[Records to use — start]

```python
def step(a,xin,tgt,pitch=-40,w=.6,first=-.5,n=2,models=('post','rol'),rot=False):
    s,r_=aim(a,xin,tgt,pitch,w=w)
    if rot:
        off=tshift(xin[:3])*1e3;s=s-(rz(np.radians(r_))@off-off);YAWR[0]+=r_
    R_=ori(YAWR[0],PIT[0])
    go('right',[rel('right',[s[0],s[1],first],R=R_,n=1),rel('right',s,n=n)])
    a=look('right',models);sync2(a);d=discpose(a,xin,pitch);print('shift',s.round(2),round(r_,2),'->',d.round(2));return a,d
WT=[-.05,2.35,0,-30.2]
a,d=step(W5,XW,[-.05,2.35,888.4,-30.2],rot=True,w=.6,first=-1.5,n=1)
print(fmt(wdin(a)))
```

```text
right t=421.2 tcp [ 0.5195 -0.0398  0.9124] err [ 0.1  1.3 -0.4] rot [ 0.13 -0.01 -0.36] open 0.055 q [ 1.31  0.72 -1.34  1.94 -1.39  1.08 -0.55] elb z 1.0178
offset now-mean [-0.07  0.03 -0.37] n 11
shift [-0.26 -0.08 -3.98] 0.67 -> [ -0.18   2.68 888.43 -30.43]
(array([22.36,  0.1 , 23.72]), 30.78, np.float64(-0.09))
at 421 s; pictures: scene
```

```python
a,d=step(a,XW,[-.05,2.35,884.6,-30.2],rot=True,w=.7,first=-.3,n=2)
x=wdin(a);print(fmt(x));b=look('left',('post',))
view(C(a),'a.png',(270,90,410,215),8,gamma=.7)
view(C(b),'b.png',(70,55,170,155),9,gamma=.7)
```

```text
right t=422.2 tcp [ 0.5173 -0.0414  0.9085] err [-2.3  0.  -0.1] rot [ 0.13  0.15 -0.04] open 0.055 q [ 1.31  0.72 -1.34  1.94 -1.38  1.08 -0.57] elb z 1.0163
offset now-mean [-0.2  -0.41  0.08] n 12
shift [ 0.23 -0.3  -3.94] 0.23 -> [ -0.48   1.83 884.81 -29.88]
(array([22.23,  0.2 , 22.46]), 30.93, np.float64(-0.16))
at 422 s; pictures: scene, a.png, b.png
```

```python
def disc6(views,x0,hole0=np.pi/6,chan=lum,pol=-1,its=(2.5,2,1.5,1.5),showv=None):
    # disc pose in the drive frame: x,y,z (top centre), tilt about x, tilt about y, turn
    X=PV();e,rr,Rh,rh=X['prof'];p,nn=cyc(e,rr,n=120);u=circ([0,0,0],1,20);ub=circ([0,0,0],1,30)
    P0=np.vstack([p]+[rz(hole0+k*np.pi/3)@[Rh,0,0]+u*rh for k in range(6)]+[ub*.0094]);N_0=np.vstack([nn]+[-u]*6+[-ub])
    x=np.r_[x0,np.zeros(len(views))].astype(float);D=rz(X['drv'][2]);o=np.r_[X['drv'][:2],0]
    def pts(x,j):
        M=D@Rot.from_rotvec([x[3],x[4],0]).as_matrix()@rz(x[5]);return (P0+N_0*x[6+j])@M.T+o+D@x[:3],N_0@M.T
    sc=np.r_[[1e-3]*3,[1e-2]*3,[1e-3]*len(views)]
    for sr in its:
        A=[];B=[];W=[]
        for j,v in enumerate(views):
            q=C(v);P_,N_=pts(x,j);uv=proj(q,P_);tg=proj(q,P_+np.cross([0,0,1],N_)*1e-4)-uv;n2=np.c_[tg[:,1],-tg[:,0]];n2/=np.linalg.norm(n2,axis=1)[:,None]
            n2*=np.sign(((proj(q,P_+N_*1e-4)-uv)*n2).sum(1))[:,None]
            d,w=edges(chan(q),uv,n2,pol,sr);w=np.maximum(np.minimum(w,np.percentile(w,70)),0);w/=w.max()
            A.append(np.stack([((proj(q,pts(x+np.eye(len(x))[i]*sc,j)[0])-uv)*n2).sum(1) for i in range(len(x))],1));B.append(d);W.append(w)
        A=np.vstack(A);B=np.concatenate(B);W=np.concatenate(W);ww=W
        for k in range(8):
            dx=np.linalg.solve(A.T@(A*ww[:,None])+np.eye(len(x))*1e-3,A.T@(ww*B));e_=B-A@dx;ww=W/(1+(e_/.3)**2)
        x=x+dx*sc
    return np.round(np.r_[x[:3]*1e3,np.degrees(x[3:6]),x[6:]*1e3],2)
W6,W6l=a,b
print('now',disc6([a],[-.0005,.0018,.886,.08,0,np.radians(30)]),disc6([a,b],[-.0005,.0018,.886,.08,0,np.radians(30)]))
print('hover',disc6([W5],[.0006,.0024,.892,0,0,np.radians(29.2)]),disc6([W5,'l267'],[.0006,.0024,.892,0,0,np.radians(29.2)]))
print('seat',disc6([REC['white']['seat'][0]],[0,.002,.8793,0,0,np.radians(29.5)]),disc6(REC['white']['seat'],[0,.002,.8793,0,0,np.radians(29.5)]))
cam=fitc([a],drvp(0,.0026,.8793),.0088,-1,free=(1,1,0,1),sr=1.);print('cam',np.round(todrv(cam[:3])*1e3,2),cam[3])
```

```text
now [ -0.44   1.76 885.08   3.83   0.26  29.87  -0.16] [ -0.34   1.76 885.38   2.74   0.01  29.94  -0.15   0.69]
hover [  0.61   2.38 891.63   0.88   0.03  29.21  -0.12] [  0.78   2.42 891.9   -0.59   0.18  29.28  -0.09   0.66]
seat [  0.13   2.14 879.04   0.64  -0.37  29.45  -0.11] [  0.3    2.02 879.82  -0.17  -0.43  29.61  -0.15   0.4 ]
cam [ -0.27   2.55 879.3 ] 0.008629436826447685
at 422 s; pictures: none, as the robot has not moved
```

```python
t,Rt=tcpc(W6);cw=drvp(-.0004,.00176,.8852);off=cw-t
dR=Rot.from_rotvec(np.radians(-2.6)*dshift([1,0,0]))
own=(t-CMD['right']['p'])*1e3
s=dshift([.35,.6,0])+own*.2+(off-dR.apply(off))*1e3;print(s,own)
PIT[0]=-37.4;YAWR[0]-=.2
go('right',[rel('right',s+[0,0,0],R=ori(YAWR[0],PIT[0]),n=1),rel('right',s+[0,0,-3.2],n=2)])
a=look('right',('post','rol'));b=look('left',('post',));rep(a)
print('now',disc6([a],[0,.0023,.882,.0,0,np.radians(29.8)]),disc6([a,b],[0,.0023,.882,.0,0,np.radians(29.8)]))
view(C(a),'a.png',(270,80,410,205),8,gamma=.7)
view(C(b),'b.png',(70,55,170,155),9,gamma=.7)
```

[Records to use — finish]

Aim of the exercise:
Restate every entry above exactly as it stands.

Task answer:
```python
def step(a,xin,tgt,pitch=-40,w=.6,first=-.5,n=2,models=('post','rol'),rot=False):
    s,r_=aim(a,xin,tgt,pitch,w=w)
    if rot:
        off=tshift(xin[:3])*1e3;s=s-(rz(np.radians(r_))@off-off);YAWR[0]+=r_
    R_=ori(YAWR[0],PIT[0])
    go('right',[rel('right',[s[0],s[1],first],R=R_,n=1),rel('right',s,n=n)])
    a=look('right',models);sync2(a);d=discpose(a,xin,pitch);print('shift',s.round(2),round(r_,2),'->',d.round(2));return a,d
WT=[-.05,2.35,0,-30.2]
a,d=step(W5,XW,[-.05,2.35,888.4,-30.2],rot=True,w=.6,first=-1.5,n=1)
print(fmt(wdin(a)))
```

```text
right t=421.2 tcp [ 0.5195 -0.0398  0.9124] err [ 0.1  1.3 -0.4] rot [ 0.13 -0.01 -0.36] open 0.055 q [ 1.31  0.72 -1.34  1.94 -1.39  1.08 -0.55] elb z 1.0178
offset now-mean [-0.07  0.03 -0.37] n 11
shift [-0.26 -0.08 -3.98] 0.67 -> [ -0.18   2.68 888.43 -30.43]
(array([22.36,  0.1 , 23.72]), 30.78, np.float64(-0.09))
at 421 s; pictures: scene
```

```python
a,d=step(a,XW,[-.05,2.35,884.6,-30.2],rot=True,w=.7,first=-.3,n=2)
x=wdin(a);print(fmt(x));b=look('left',('post',))
view(C(a),'a.png',(270,90,410,215),8,gamma=.7)
view(C(b),'b.png',(70,55,170,155),9,gamma=.7)
```

```text
right t=422.2 tcp [ 0.5173 -0.0414  0.9085] err [-2.3  0.  -0.1] rot [ 0.13  0.15 -0.04] open 0.055 q [ 1.31  0.72 -1.34  1.94 -1.38  1.08 -0.57] elb z 1.0163
offset now-mean [-0.2  -0.41  0.08] n 12
shift [ 0.23 -0.3  -3.94] 0.23 -> [ -0.48   1.83 884.81 -29.88]
(array([22.23,  0.2 , 22.46]), 30.93, np.float64(-0.16))
at 422 s; pictures: scene, a.png, b.png
```

```python
def disc6(views,x0,hole0=np.pi/6,chan=lum,pol=-1,its=(2.5,2,1.5,1.5),showv=None):
    # disc pose in the drive frame: x,y,z (top centre), tilt about x, tilt about y, turn
    X=PV();e,rr,Rh,rh=X['prof'];p,nn=cyc(e,rr,n=120);u=circ([0,0,0],1,20);ub=circ([0,0,0],1,30)
    P0=np.vstack([p]+[rz(hole0+k*np.pi/3)@[Rh,0,0]+u*rh for k in range(6)]+[ub*.0094]);N_0=np.vstack([nn]+[-u]*6+[-ub])
    x=np.r_[x0,np.zeros(len(views))].astype(float);D=rz(X['drv'][2]);o=np.r_[X['drv'][:2],0]
    def pts(x,j):
        M=D@Rot.from_rotvec([x[3],x[4],0]).as_matrix()@rz(x[5]);return (P0+N_0*x[6+j])@M.T+o+D@x[:3],N_0@M.T
    sc=np.r_[[1e-3]*3,[1e-2]*3,[1e-3]*len(views)]
    for sr in its:
        A=[];B=[];W=[]
        for j,v in enumerate(views):
            q=C(v);P_,N_=pts(x,j);uv=proj(q,P_);tg=proj(q,P_+np.cross([0,0,1],N_)*1e-4)-uv;n2=np.c_[tg[:,1],-tg[:,0]];n2/=np.linalg.norm(n2,axis=1)[:,None]
            n2*=np.sign(((proj(q,P_+N_*1e-4)-uv)*n2).sum(1))[:,None]
            d,w=edges(chan(q),uv,n2,pol,sr);w=np.maximum(np.minimum(w,np.percentile(w,70)),0);w/=w.max()
            A.append(np.stack([((proj(q,pts(x+np.eye(len(x))[i]*sc,j)[0])-uv)*n2).sum(1) for i in range(len(x))],1));B.append(d);W.append(w)
        A=np.vstack(A);B=np.concatenate(B);W=np.concatenate(W);ww=W
        for k in range(8):
            dx=np.linalg.solve(A.T@(A*ww[:,None])+np.eye(len(x))*1e-3,A.T@(ww*B));e_=B-A@dx;ww=W/(1+(e_/.3)**2)
        x=x+dx*sc
    return np.round(np.r_[x[:3]*1e3,np.degrees(x[3:6]),x[6:]*1e3],2)
W6,W6l=a,b
print('now',disc6([a],[-.0005,.0018,.886,.08,0,np.radians(30)]),disc6([a,b],[-.0005,.0018,.886,.08,0,np.radians(30)]))
print('hover',disc6([W5],[.0006,.0024,.892,0,0,np.radians(29.2)]),disc6([W5,'l267'],[.0006,.0024,.892,0,0,np.radians(29.2)]))
print('seat',disc6([REC['white']['seat'][0]],[0,.002,.8793,0,0,np.radians(29.5)]),disc6(REC['white']['seat'],[0,.002,.8793,0,0,np.radians(29.5)]))
cam=fitc([a],drvp(0,.0026,.8793),.0088,-1,free=(1,1,0,1),sr=1.);print('cam',np.round(todrv(cam[:3])*1e3,2),cam[3])
```

```text
now [ -0.44   1.76 885.08   3.83   0.26  29.87  -0.16] [ -0.34   1.76 885.38   2.74   0.01  29.94  -0.15   0.69]
hover [  0.61   2.38 891.63   0.88   0.03  29.21  -0.12] [  0.78   2.42 891.9   -0.59   0.18  29.28  -0.09   0.66]
seat [  0.13   2.14 879.04   0.64  -0.37  29.45  -0.11] [  0.3    2.02 879.82  -0.17  -0.43  29.61  -0.15   0.4 ]
cam [ -0.27   2.55 879.3 ] 0.008629436826447685
at 422 s; pictures: none, as the robot has not moved
```

```python
t,Rt=tcpc(W6);cw=drvp(-.0004,.00176,.8852);off=cw-t
dR=Rot.from_rotvec(np.radians(-2.6)*dshift([1,0,0]))
own=(t-CMD['right']['p'])*1e3
s=dshift([.35,.6,0])+own*.2+(off-dR.apply(off))*1e3;print(s,own)
PIT[0]=-37.4;YAWR[0]-=.2
go('right',[rel('right',s+[0,0,0],R=ori(YAWR[0],PIT[0]),n=1),rel('right',s+[0,0,-3.2],n=2)])
a=look('right',('post','rol'));b=look('left',('post',));rep(a)
print('now',disc6([a],[0,.0023,.882,.0,0,np.radians(29.8)]),disc6([a,b],[0,.0023,.882,.0,0,np.radians(29.8)]))
view(C(a),'a.png',(270,80,410,205),8,gamma=.7)
view(C(b),'b.png',(70,55,170,155),9,gamma=.7)
```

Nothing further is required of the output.